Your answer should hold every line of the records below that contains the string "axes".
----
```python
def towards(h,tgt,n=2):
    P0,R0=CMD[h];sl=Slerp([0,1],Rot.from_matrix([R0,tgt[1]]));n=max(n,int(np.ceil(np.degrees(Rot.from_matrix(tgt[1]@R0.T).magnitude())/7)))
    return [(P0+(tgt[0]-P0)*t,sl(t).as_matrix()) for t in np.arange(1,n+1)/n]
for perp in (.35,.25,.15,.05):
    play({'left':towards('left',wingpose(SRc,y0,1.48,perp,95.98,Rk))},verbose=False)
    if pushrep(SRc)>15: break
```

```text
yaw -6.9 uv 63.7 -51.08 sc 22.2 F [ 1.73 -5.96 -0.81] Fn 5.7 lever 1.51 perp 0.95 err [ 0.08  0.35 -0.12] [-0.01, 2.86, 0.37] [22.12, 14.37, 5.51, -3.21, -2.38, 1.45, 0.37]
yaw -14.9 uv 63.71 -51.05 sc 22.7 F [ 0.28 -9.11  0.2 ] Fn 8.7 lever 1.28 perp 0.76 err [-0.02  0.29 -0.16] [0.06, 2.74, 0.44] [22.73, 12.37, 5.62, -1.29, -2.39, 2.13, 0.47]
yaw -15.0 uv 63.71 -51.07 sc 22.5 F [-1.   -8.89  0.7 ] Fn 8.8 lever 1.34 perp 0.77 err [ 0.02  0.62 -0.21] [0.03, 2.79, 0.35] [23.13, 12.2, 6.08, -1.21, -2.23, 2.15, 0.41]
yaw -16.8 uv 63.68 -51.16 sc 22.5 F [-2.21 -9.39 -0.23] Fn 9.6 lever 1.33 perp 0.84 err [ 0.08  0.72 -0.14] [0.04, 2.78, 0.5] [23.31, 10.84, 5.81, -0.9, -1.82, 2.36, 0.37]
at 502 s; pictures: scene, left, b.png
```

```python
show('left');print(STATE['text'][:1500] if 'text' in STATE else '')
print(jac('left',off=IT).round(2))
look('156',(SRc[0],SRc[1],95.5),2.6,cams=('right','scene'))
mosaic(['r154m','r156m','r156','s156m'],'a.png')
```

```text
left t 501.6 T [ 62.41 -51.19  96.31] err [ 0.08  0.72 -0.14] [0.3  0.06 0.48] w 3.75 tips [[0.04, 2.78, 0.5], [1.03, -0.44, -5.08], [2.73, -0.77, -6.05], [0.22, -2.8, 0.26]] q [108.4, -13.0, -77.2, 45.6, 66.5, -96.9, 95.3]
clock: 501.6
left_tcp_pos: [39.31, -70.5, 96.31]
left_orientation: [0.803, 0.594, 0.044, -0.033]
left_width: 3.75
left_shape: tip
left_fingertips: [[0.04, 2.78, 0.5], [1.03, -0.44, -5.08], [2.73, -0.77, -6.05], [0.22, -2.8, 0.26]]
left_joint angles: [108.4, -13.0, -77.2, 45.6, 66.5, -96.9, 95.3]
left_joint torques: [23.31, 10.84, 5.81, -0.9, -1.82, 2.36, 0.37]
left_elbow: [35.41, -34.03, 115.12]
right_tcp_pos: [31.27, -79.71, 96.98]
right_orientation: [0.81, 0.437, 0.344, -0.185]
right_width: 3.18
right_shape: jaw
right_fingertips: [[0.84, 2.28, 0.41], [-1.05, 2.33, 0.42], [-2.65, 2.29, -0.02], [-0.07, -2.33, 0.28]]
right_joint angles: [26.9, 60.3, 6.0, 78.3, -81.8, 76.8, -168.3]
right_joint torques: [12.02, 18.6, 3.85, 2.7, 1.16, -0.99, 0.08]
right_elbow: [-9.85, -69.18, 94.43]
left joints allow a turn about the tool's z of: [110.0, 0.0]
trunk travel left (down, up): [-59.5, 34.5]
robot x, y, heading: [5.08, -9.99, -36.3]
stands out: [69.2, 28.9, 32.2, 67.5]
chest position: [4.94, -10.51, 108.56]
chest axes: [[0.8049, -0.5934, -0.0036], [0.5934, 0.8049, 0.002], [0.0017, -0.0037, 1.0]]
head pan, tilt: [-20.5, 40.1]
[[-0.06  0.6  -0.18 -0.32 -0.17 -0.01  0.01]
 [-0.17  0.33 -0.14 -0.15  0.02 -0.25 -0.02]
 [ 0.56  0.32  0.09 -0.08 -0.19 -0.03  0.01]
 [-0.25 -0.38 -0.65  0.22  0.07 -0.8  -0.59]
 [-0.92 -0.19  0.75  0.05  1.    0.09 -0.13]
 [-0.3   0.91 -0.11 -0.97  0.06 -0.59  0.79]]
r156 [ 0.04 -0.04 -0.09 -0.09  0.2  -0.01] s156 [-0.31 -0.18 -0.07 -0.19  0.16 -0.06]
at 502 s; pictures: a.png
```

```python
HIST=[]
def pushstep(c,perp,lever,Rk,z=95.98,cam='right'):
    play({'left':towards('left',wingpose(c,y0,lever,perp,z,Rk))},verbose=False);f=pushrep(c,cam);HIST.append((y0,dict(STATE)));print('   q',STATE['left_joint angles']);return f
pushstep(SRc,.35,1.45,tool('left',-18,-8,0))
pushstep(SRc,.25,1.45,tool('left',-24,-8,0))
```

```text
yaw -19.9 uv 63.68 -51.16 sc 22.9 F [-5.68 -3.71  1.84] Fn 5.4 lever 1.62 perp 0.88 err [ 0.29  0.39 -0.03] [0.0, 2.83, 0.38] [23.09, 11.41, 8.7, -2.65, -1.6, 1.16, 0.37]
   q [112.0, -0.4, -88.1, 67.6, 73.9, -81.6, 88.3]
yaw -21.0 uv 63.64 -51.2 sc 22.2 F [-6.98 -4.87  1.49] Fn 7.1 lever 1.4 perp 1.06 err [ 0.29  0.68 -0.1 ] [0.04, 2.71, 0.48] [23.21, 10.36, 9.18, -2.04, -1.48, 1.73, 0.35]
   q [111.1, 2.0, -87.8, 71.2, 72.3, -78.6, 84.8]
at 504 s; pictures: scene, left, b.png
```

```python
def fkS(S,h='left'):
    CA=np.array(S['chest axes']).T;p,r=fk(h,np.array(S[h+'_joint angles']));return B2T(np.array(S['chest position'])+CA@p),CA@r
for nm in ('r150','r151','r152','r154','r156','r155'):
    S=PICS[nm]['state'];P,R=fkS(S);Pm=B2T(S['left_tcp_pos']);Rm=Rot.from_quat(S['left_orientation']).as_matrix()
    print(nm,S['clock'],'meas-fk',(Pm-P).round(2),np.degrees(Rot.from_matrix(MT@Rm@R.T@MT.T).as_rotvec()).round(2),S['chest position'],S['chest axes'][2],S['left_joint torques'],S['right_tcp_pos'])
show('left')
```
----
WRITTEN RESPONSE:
chest axes: [[0.8049, -0.5934, -0.0036], [0.5934, 0.8049, 0.002], [0.0017, -0.0037, 1.0]]
    CA=np.array(S['chest axes']).T;p,r=fk(h,np.array(S[h+'_joint angles']));return B2T(np.array(S['chest position'])+CA@p),CA@r
    print(nm,S['clock'],'meas-fk',(Pm-P).round(2),np.degrees(Rot.from_matrix(MT@Rm@R.T@MT.T).as_rotvec()).round(2),S['chest position'],S['chest axes'][2],S['left_joint torques'],S['right_tcp_pos'])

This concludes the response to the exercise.